A Radical Realignment
At a deep level, our current dominant system of development and progress is based on a belief that humanity can transcend earthly limits through science and technology; that we are destined to become boundless.
This diseased belief, rooted in Western Judaeo-Christian salvation myths onto which later scientific paradigms have been transposed, tacitly justifies the ecological exploitation and deep social injustices that characterise ‘development’ today as regrettable but inevitable costs on the path to humanity’s emancipation.
Too many of the self-proclaimed agents of ‘development’, divorced from the reality of life at the sharp edge of environmental and social upheaval and blinded by privilege, remain committed to the belief that, one day- through our extraction, our industrialisation, our technological and material advancement- we will attain a utopia in which everyone can live well and satisfy all their wants and desires.
When we understand this it becomes clear that struggles between communities, states and the extractive industries are about more than land and water- they are battles between two different notions of what it means to be human.
Using both their bodies and their voices, the brave individuals standing up to destructive development are mounting a radical critique of the world’s dominant developmental cosmology.
Their alternatives- Buen Vivir, Sumak Kawsay, Ubuntu- call on us to accept our place on Earth and live well within her limits rather than straining against them for an impossible release.

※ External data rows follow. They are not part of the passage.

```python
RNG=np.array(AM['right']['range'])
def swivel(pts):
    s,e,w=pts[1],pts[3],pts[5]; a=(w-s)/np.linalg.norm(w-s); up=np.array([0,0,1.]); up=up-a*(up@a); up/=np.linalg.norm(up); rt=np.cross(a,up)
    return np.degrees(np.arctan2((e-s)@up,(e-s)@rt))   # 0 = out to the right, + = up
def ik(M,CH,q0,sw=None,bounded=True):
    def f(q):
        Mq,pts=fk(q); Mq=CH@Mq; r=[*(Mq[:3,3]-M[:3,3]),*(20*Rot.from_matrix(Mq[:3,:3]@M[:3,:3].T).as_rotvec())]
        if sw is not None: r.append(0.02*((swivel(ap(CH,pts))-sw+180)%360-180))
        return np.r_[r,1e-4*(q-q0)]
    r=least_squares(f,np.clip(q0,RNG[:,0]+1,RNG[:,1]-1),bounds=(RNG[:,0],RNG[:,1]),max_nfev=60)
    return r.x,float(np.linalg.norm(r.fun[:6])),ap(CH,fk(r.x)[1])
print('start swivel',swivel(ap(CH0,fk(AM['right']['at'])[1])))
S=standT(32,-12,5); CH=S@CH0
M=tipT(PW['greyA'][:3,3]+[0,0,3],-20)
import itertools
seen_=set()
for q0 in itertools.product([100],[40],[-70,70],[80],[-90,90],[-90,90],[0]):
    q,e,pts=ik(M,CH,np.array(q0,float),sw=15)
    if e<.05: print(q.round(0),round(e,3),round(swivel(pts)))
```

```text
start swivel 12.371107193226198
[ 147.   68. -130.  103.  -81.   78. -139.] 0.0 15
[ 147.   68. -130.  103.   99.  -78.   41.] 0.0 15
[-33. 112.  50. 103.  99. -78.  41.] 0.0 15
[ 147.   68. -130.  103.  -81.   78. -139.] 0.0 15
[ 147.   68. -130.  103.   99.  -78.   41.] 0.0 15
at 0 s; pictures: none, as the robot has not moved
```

To recognise that human well-being- surely the end of any so-called development- can only be achieved by supporting the well-being of and achieving justice for the whole Earth community.
Stopping the killings of Earth’s defenders and diverting our path away from multi-dimensional disaster requires nothing less than systemic change to equitably realign our societies and dreams of development with ecological realities.
This change gains power and momentum when we sit with, listen to, learn from and stand in solidarity with those individuals and communities who have not forgotten how to live in balance with their places; the same individuals and communities too-often silenced by the weapons of ‘progress’.